Background: Under current law, Medicare is required to pay for certain ventilators under a “frequent and substantial servicing” payment methodology, with payment continuing as long as medical necessity is documented. Nearly 2 decades ago, CMS (then HCFA) sought to circumvent those statutory requirements by declaring that some ventilators are really not ventilators (as FDA classifications indicate) but are actually “respiratory assist devices.” The long-term impact of that unilateral policy decision has been ongoing chaos, as well as flawed coverage policies. For example, it is much more challenging for a physician to order a cheaper bi-level device than to order a ventilator for treatment of “respiratory failure.” As there are no limitations or qualifying criteria tied to “respiratory failure,” the community has responded with the path of least resistance while pleading with CMS to restructure their coverage policies to reflect the standards of care for home mechanical ventilation.

Since 2014, the community has repeatedly tried to convince CMS of the importance, and cost savings, associated with such a revamp, to no avail. Given 5 years of well documented efforts, it is likely that the only genuine solution will be a legislative one that forces CMS to behave in certain ways.

The challenges: There are complicating variables that the clinical community will need to address:

1. If the term “ventilator” is included in any legislative effort, CMS could expand its infamous concept “just because FDA calls a device a ventilator doesn’t make it one.” Using particular CPT or HCPCS codes would open the door for CMS to simply change coding to circumvent legislative intent.

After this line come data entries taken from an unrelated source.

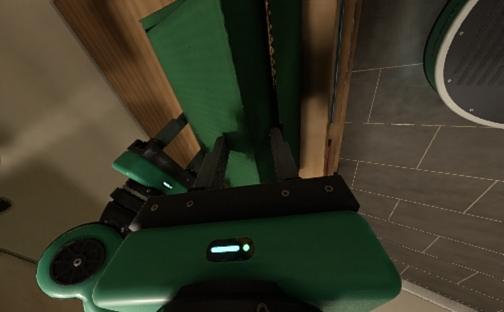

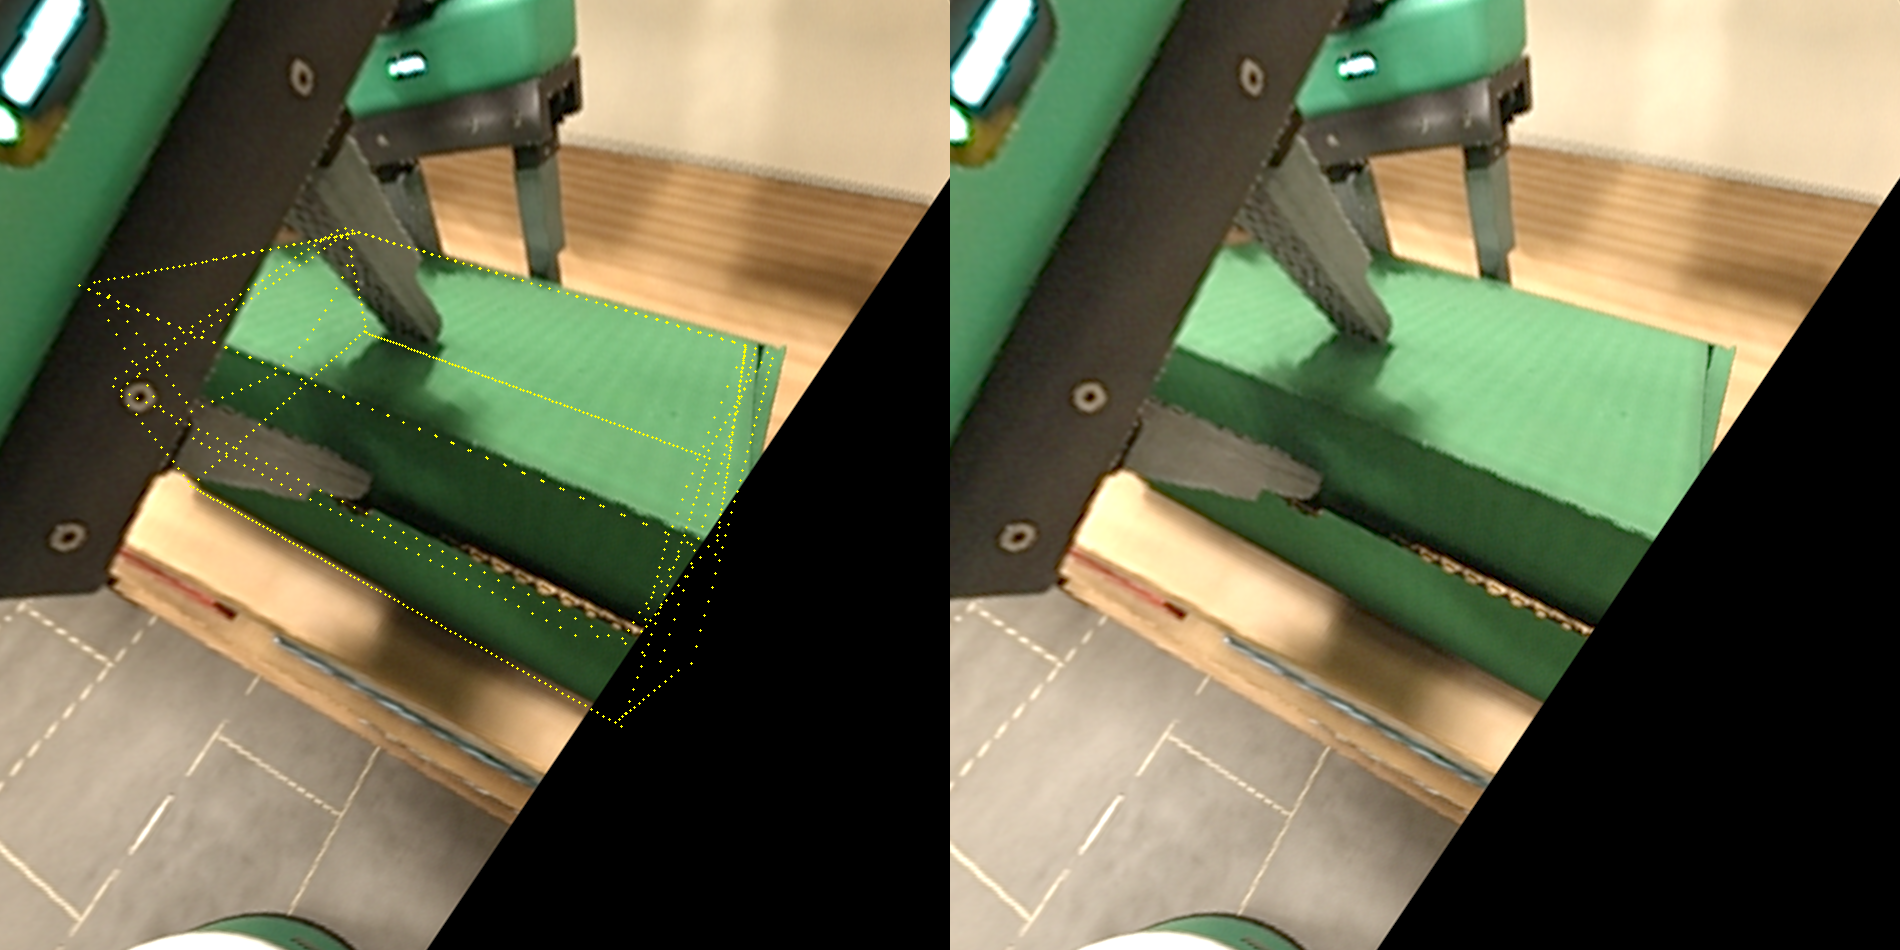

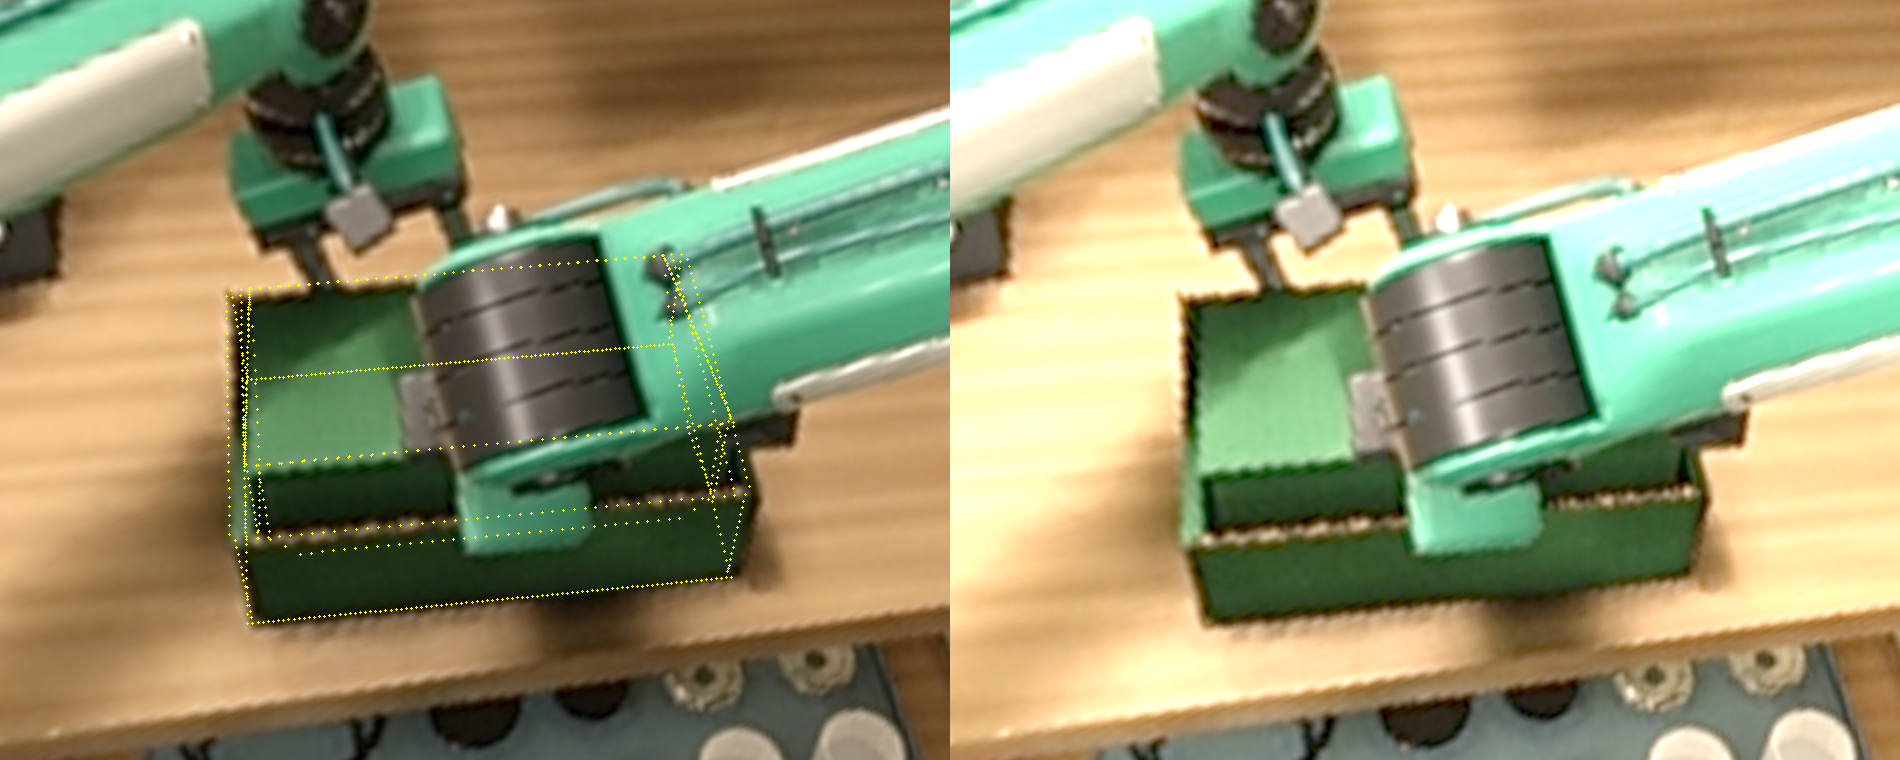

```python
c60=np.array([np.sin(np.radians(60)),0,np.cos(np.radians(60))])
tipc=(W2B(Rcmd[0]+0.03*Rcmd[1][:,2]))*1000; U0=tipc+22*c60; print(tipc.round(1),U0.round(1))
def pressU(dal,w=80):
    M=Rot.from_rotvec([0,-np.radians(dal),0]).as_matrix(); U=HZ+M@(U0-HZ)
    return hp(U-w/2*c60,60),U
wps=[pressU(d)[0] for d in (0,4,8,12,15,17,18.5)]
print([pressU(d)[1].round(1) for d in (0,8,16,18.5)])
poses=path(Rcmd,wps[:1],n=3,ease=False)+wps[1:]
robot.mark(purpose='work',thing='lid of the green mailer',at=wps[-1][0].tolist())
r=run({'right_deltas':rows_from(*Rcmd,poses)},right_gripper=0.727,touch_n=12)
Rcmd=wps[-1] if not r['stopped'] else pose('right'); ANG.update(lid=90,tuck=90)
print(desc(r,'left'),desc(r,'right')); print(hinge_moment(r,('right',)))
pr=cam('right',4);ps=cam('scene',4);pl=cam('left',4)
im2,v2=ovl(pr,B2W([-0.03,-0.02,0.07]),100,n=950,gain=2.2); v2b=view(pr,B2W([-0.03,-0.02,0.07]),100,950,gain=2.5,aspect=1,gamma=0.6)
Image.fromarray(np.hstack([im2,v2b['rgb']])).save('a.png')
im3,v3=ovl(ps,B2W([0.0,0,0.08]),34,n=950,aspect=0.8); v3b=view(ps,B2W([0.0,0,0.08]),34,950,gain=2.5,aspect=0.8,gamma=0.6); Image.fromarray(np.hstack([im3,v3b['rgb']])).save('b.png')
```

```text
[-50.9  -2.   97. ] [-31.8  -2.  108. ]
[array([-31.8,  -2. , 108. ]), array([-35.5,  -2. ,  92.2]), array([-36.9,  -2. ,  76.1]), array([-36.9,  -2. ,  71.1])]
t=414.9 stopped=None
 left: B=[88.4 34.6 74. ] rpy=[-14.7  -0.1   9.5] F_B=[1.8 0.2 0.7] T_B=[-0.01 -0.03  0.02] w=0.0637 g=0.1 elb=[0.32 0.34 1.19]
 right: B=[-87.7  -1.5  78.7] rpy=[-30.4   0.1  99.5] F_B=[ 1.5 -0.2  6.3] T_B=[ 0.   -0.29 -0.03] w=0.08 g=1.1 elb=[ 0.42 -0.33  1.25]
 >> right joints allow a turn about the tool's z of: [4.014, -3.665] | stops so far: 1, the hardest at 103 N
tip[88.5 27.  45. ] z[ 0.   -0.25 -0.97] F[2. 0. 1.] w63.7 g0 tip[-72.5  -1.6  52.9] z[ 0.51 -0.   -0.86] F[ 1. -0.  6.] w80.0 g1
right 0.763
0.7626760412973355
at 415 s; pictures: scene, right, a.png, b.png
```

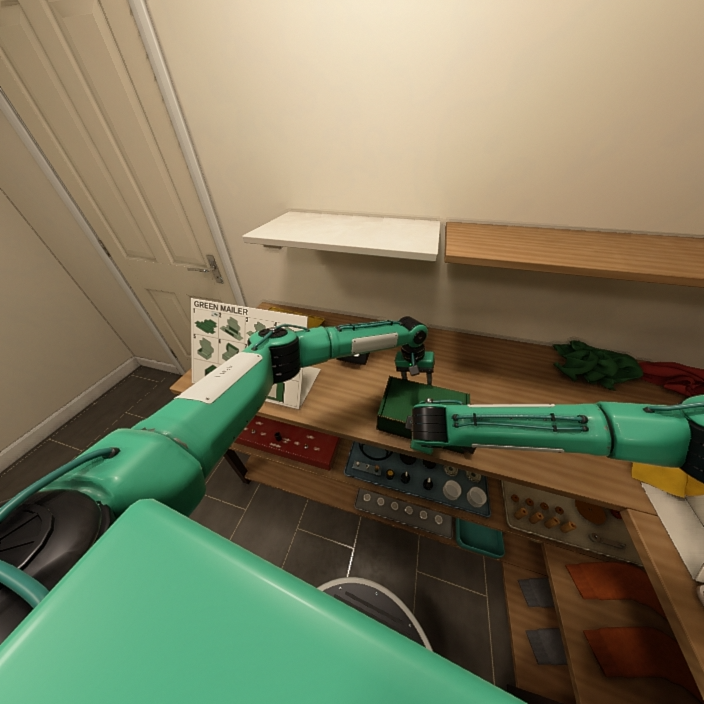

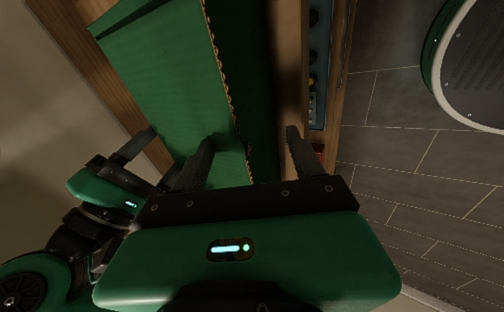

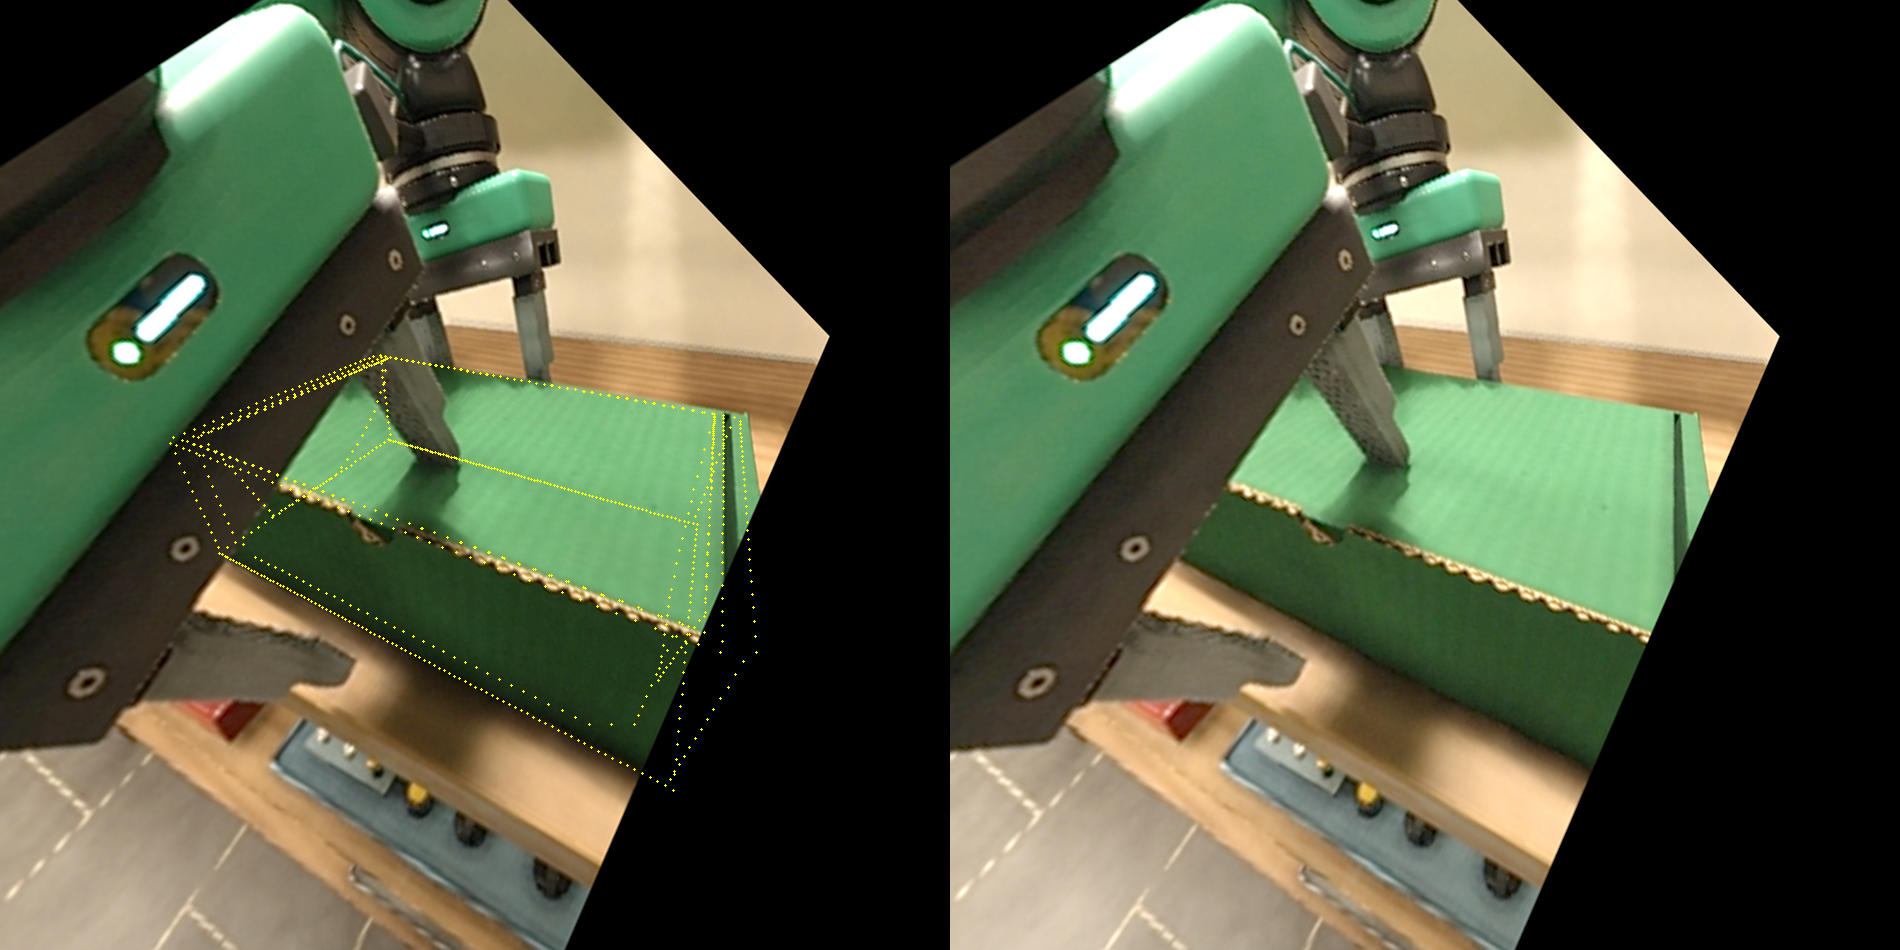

2. If a legislative effort receives serious support, it ought to include specific guidance to CMS to force it to change its coverage policies for home mechanical ventilation to reflect standards of care and state-of-the-art devices.

For example, because devices are designed today to serve a wide range of respiratory issues, one device may be used to provide critical life support for an ALS patient, while that same device could also be used to provide nocturnal or intermittent support for other neuromuscular or COPD patients. Because the durable medical equipment benefit is focused on devices, CMS’ move to change to focus from a device to a patient is questionable.

3. Forcing CMS to move in a particular direction regarding coverage and device usage must be flexible enough to allow for technological and medical innovations; after all, no one wants to recommend legislative policies that would have to be revisited to address potential/likely advances in this field.

Broad strategies: While the durable medical equipment community is also challenging this proposal, they agreed that the medical and patient communities should take the lead. And, in principle, we agree. But implementation of that effort is a bit of a challenge as it requires a significant grassroots effort from concerned physicians, as well as patient groups to contact their legislators in Congress. After all, the worst case scenario is for a Senator to say, “How come I haven’t heard from any constituents about this problem if it is as bad as you say it is?” That is a fair and common refrain, and we must be prepared to engage the broad physician and patient communities to ensure success in this effort.

Once there is formal introduction of a proposal to move this matter forward, there will be outreach to physicians and respiratory therapists across the country to urge support of the legislation. Keep watching for such requests for action!